Relieve Shoulder Tension: The Benefits of Passive Shoulder Slides
If you spend hours hunched over a desk at your office in Brighton, you are likely no stranger to upper back stiffness and shoulder tightness. Poor posture and repetitive strain frequently lead to subluxations—minor misalignments in the spine and shoulder girdle—that restrict your natural range of motion. Passive Shoulder Slides | Brighton Physiotherapist. can be an important part of addressing these issues.

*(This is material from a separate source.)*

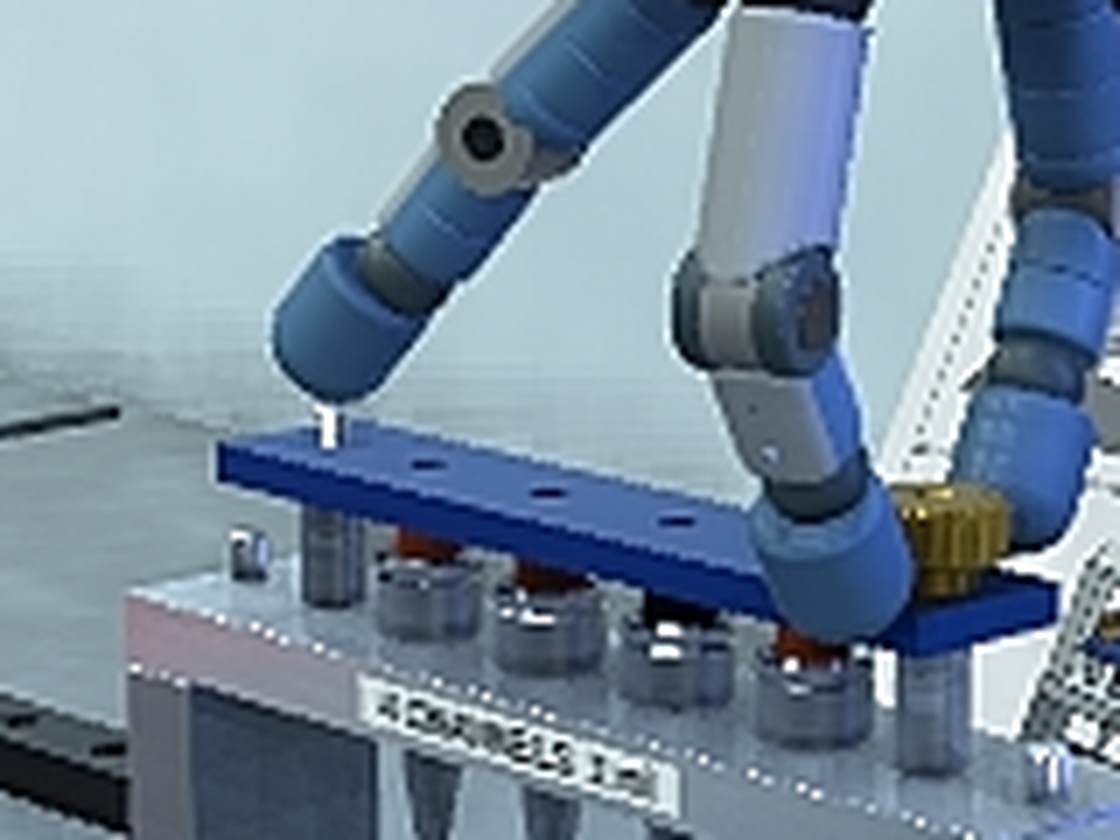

While visiting a local chiropractor is essential for restoring proper joint mechanics, incorporating specific rehabilitation exercises at home can significantly accelerate your recovery. One of the most effective, low-impact movements we recommend to our Brighton patients is the Passive Shoulder Slide. Interestingly, many of our clients ask about Passive Shoulder Slides | Brighton Physiotherapist. when seeking advice on shoulder mobility.
What are Passive Shoulder Slides?
Passive shoulder slides are a targeted mobility exercise designed to gently stretch the chest, shoulders, and upper back without placing undue stress or load on the rotator cuff muscles.
Unlike active exercises that require muscle contraction to lift a weight, passive slides utilize a smooth surface—like a wall or a foam roller—to guide your arms. This allows your shoulder joints to open up purely through controlled movement and gravity. As a result, Passive Shoulder Slides | Brighton Physiotherapist. is often suggested for gentle rehabilitation.
How to Perform the Exercise
- Positioning: Stand tall with your back, head, and heels flat against a solid wall.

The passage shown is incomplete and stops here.